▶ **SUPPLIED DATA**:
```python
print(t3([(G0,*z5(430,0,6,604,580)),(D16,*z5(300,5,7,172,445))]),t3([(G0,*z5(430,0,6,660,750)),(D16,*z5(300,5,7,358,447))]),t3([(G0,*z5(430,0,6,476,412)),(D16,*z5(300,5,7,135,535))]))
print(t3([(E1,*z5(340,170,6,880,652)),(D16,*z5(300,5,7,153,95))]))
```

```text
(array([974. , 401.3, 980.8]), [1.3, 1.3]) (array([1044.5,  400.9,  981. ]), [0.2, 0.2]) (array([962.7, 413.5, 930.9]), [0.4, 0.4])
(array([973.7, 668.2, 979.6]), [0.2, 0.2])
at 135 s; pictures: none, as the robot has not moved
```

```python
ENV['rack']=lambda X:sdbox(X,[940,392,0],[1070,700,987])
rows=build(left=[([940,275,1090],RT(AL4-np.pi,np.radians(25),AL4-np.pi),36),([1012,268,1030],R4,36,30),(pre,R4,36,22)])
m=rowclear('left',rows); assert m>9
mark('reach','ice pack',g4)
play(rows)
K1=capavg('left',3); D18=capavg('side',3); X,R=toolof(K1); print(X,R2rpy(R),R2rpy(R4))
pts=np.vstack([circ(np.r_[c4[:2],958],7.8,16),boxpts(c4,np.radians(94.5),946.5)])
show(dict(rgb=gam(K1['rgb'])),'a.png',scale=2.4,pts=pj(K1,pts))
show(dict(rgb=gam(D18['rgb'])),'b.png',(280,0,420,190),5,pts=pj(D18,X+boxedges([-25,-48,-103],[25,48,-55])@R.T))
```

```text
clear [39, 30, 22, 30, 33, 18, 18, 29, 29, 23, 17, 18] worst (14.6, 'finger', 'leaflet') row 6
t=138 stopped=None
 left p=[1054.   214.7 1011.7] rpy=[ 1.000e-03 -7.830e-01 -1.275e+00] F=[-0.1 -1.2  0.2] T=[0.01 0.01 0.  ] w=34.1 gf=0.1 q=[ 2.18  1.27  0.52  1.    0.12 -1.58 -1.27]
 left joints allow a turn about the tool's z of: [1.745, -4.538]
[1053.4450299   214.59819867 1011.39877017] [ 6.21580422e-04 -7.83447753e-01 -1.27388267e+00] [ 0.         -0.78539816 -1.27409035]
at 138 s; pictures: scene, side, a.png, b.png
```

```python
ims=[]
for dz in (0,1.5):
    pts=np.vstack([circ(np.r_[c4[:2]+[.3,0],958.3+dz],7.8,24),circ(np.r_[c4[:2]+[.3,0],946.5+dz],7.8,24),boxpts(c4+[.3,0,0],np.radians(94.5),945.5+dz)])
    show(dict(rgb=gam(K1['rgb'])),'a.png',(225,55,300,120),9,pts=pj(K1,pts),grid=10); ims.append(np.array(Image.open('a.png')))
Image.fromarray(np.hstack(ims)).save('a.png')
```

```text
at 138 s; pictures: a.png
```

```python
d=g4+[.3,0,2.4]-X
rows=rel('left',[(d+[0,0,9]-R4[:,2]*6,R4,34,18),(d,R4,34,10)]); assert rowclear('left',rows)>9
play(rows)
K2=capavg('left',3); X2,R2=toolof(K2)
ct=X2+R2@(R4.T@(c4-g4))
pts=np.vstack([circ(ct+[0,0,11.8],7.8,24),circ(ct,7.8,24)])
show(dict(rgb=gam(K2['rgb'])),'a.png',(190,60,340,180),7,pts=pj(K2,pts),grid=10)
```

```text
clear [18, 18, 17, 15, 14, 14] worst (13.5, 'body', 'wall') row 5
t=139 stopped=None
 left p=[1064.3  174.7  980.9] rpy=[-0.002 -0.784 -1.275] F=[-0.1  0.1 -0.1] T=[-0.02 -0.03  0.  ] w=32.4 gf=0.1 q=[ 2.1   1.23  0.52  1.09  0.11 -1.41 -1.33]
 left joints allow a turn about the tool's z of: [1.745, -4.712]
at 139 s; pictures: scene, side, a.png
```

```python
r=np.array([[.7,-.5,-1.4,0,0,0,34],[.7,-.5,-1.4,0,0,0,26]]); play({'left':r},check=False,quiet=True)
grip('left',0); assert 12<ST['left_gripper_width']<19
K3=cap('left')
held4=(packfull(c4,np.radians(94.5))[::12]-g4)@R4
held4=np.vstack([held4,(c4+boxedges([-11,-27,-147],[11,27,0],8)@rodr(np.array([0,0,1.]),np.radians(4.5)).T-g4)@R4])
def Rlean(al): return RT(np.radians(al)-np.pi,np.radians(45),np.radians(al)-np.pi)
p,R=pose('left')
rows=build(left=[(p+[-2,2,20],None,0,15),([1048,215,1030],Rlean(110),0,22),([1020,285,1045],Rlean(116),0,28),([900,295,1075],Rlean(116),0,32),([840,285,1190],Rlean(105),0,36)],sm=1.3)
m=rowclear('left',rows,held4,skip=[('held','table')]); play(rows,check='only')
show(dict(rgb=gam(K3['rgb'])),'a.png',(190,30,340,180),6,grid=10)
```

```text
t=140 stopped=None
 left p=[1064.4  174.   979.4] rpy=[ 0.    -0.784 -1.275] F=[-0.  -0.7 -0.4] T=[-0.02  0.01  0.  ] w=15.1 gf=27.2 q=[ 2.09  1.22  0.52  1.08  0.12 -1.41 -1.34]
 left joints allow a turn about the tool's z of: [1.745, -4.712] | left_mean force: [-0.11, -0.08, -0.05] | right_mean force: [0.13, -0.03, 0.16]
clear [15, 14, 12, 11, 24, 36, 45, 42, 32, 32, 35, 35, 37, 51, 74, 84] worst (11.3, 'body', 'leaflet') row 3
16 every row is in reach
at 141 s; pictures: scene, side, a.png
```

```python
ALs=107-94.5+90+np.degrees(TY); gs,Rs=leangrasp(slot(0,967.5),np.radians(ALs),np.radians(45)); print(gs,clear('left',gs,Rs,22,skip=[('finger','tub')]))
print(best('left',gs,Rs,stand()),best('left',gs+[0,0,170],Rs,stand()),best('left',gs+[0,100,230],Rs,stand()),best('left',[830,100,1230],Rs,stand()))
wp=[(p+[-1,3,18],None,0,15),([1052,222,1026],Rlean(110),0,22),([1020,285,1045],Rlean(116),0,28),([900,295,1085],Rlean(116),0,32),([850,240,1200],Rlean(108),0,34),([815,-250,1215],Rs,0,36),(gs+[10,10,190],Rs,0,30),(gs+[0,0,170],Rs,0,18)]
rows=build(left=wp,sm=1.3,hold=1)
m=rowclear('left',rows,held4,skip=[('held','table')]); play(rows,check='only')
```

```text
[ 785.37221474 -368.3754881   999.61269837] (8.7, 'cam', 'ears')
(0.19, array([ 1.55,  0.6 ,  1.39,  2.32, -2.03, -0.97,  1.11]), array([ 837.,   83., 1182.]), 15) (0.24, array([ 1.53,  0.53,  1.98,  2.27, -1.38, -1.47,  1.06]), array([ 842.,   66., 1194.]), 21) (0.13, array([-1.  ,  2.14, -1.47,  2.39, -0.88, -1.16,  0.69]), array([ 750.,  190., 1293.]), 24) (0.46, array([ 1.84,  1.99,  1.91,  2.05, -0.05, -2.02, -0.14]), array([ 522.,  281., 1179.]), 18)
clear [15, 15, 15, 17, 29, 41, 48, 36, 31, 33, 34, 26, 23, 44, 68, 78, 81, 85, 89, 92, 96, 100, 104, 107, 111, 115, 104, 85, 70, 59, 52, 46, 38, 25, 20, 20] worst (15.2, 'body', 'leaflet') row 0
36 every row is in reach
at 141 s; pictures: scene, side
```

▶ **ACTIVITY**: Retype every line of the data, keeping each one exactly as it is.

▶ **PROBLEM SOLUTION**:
```python
print(t3([(G0,*z5(430,0,6,604,580)),(D16,*z5(300,5,7,172,445))]),t3([(G0,*z5(430,0,6,660,750)),(D16,*z5(300,5,7,358,447))]),t3([(G0,*z5(430,0,6,476,412)),(D16,*z5(300,5,7,135,535))]))
print(t3([(E1,*z5(340,170,6,880,652)),(D16,*z5(300,5,7,153,95))]))
```

```text
(array([974. , 401.3, 980.8]), [1.3, 1.3]) (array([1044.5,  400.9,  981. ]), [0.2, 0.2]) (array([962.7, 413.5, 930.9]), [0.4, 0.4])
(array([973.7, 668.2, 979.6]), [0.2, 0.2])
at 135 s; pictures: none, as the robot has not moved
```

```python
ENV['rack']=lambda X:sdbox(X,[940,392,0],[1070,700,987])
rows=build(left=[([940,275,1090],RT(AL4-np.pi,np.radians(25),AL4-np.pi),36),([1012,268,1030],R4,36,30),(pre,R4,36,22)])
m=rowclear('left',rows); assert m>9
mark('reach','ice pack',g4)
play(rows)
K1=capavg('left',3); D18=capavg('side',3); X,R=toolof(K1); print(X,R2rpy(R),R2rpy(R4))
pts=np.vstack([circ(np.r_[c4[:2],958],7.8,16),boxpts(c4,np.radians(94.5),946.5)])
show(dict(rgb=gam(K1['rgb'])),'a.png',scale=2.4,pts=pj(K1,pts))
show(dict(rgb=gam(D18['rgb'])),'b.png',(280,0,420,190),5,pts=pj(D18,X+boxedges([-25,-48,-103],[25,48,-55])@R.T))
```

```text
clear [39, 30, 22, 30, 33, 18, 18, 29, 29, 23, 17, 18] worst (14.6, 'finger', 'leaflet') row 6
t=138 stopped=None
 left p=[1054.   214.7 1011.7] rpy=[ 1.000e-03 -7.830e-01 -1.275e+00] F=[-0.1 -1.2  0.2] T=[0.01 0.01 0.  ] w=34.1 gf=0.1 q=[ 2.18  1.27  0.52  1.    0.12 -1.58 -1.27]
 left joints allow a turn about the tool's z of: [1.745, -4.538]
[1053.4450299   214.59819867 1011.39877017] [ 6.21580422e-04 -7.83447753e-01 -1.27388267e+00] [ 0.         -0.78539816 -1.27409035]
at 138 s; pictures: scene, side, a.png, b.png
```

```python
ims=[]
for dz in (0,1.5):
    pts=np.vstack([circ(np.r_[c4[:2]+[.3,0],958.3+dz],7.8,24),circ(np.r_[c4[:2]+[.3,0],946.5+dz],7.8,24),boxpts(c4+[.3,0,0],np.radians(94.5),945.5+dz)])
    show(dict(rgb=gam(K1['rgb'])),'a.png',(225,55,300,120),9,pts=pj(K1,pts),grid=10); ims.append(np.array(Image.open('a.png')))
Image.fromarray(np.hstack(ims)).save('a.png')
```

```text
at 138 s; pictures: a.png
```

```python
d=g4+[.3,0,2.4]-X
rows=rel('left',[(d+[0,0,9]-R4[:,2]*6,R4,34,18),(d,R4,34,10)]); assert rowclear('left',rows)>9
play(rows)
K2=capavg('left',3); X2,R2=toolof(K2)
ct=X2+R2@(R4.T@(c4-g4))
pts=np.vstack([circ(ct+[0,0,11.8],7.8,24),circ(ct,7.8,24)])
show(dict(rgb=gam(K2['rgb'])),'a.png',(190,60,340,180),7,pts=pj(K2,pts),grid=10)
```

```text
clear [18, 18, 17, 15, 14, 14] worst (13.5, 'body', 'wall') row 5
t=139 stopped=None
 left p=[1064.3  174.7  980.9] rpy=[-0.002 -0.784 -1.275] F=[-0.1  0.1 -0.1] T=[-0.02 -0.03  0.  ] w=32.4 gf=0.1 q=[ 2.1   1.23  0.52  1.09  0.11 -1.41 -1.33]
 left joints allow a turn about the tool's z of: [1.745, -4.712]
at 139 s; pictures: scene, side, a.png
```

```python
r=np.array([[.7,-.5,-1.4,0,0,0,34],[.7,-.5,-1.4,0,0,0,26]]); play({'left':r},check=False,quiet=True)
grip('left',0); assert 12<ST['left_gripper_width']<19
K3=cap('left')
held4=(packfull(c4,np.radians(94.5))[::12]-g4)@R4
held4=np.vstack([held4,(c4+boxedges([-11,-27,-147],[11,27,0],8)@rodr(np.array([0,0,1.]),np.radians(4.5)).T-g4)@R4])
def Rlean(al): return RT(np.radians(al)-np.pi,np.radians(45),np.radians(al)-np.pi)
p,R=pose('left')
rows=build(left=[(p+[-2,2,20],None,0,15),([1048,215,1030],Rlean(110),0,22),([1020,285,1045],Rlean(116),0,28),([900,295,1075],Rlean(116),0,32),([840,285,1190],Rlean(105),0,36)],sm=1.3)
m=rowclear('left',rows,held4,skip=[('held','table')]); play(rows,check='only')
show(dict(rgb=gam(K3['rgb'])),'a.png',(190,30,340,180),6,grid=10)
```

```text
t=140 stopped=None
 left p=[1064.4  174.   979.4] rpy=[ 0.    -0.784 -1.275] F=[-0.  -0.7 -0.4] T=[-0.02  0.01  0.  ] w=15.1 gf=27.2 q=[ 2.09  1.22  0.52  1.08  0.12 -1.41 -1.34]
 left joints allow a turn about the tool's z of: [1.745, -4.712] | left_mean force: [-0.11, -0.08, -0.05] | right_mean force: [0.13, -0.03, 0.16]
clear [15, 14, 12, 11, 24, 36, 45, 42, 32, 32, 35, 35, 37, 51, 74, 84] worst (11.3, 'body', 'leaflet') row 3
16 every row is in reach
at 141 s; pictures: scene, side, a.png
```

```python
ALs=107-94.5+90+np.degrees(TY); gs,Rs=leangrasp(slot(0,967.5),np.radians(ALs),np.radians(45)); print(gs,clear('left',gs,Rs,22,skip=[('finger','tub')]))
print(best('left',gs,Rs,stand()),best('left',gs+[0,0,170],Rs,stand()),best('left',gs+[0,100,230],Rs,stand()),best('left',[830,100,1230],Rs,stand()))
wp=[(p+[-1,3,18],None,0,15),([1052,222,1026],Rlean(110),0,22),([1020,285,1045],Rlean(116),0,28),([900,295,1085],Rlean(116),0,32),([850,240,1200],Rlean(108),0,34),([815,-250,1215],Rs,0,36),(gs+[10,10,190],Rs,0,30),(gs+[0,0,170],Rs,0,18)]
rows=build(left=wp,sm=1.3,hold=1)
m=rowclear('left',rows,held4,skip=[('held','table')]); play(rows,check='only')
```

```text
[ 785.37221474 -368.3754881   999.61269837] (8.7, 'cam', 'ears')
(0.19, array([ 1.55,  0.6 ,  1.39,  2.32, -2.03, -0.97,  1.11]), array([ 837.,   83., 1182.]), 15) (0.24, array([ 1.53,  0.53,  1.98,  2.27, -1.38, -1.47,  1.06]), array([ 842.,   66., 1194.]), 21) (0.13, array([-1.  ,  2.14, -1.47,  2.39, -0.88, -1.16,  0.69]), array([ 750.,  190., 1293.]), 24) (0.46, array([ 1.84,  1.99,  1.91,  2.05, -0.05, -2.02, -0.14]), array([ 522.,  281., 1179.]), 18)
clear [15, 15, 15, 17, 29, 41, 48, 36, 31, 33, 34, 26, 23, 44, 68, 78, 81, 85, 89, 92, 96, 100, 104, 107, 111, 115, 104, 85, 70, 59, 52, 46, 38, 25, 20, 20] worst (15.2, 'body', 'leaflet') row 0
36 every row is in reach
at 141 s; pictures: scene, side
```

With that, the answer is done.